- Born: 20 December 1942 New Zealand
- Died: 3 September 2017 (aged 74)
- Occupation: Ship Designer
- Children: 2
- Website: www.incatcrowther.com

= Philip Hercus =

Philip Christian Hercus (20 December 1942 in New Zealand – 3 September 2017) was a naval architect and marine vessel designer in Sydney Australia.

He left New Zealand to attend the faculty of engineering at the University of New South Wales, Australia where in 1967 he gained a Bachelor of Science (Technology) degree in naval architecture.

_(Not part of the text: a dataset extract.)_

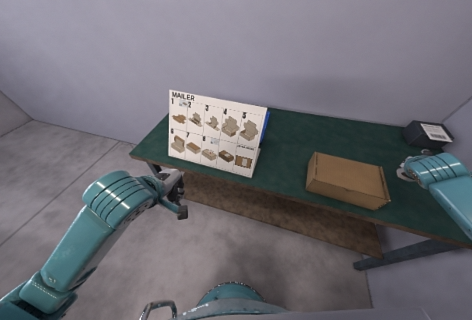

In 1977), he formed a partnership, namely International Catamaran Pty Ltd designing and building catamarans in Hobart, Tasmania. This combination of Philip Hercus and Bob Clifford made significant advances in fast powered catamaran technology culminating in the introduction of wave piercing catamarans.

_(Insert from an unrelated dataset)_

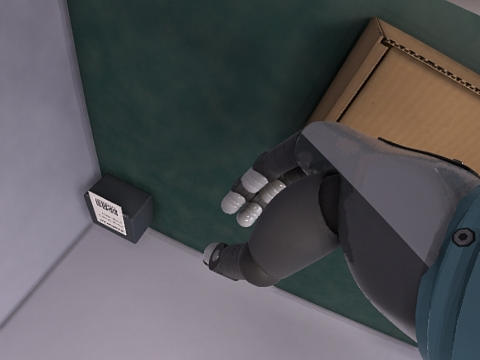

Early in 1988, the shipyard partnership was mutually terminated and a design-only company,
International Catamaran Designs Pty Ltd (renamed Incat Designs (Sydney)) was formed as part of the Hercus Marine Group.
The other partner Robert Clifford then commenced designing and building under a new company, Incat Tasmania Pty Ltd.

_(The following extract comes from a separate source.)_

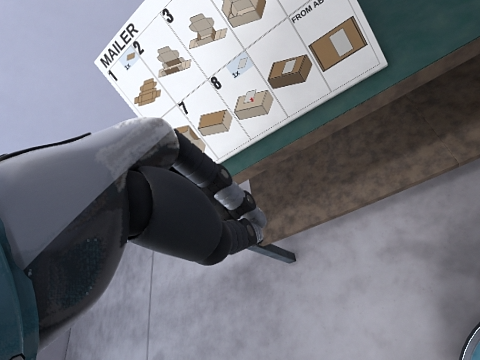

Incat Designs (Sydney) and Crowther Designs merged in 2005 becoming
Incat Crowther. The key staff from both organizations were maintained with Brett Crowther as Managing Director, Ben Hercus as Commercial Director, Andrew Tuite as Technical Director and Philip Hercus taking the role of Senior Adviser.

Hercus died in September 2017

==Awards==
Philip Hercus(1992 AGM Michell medal recipient from the Institution of Engineers, Australia).

Clunies Ross National Science and Technology Award in 2000.

Philip Hercus and Robert Clifford received the Order of Australia (AO) in 1995 for service to the shipbuilding industry.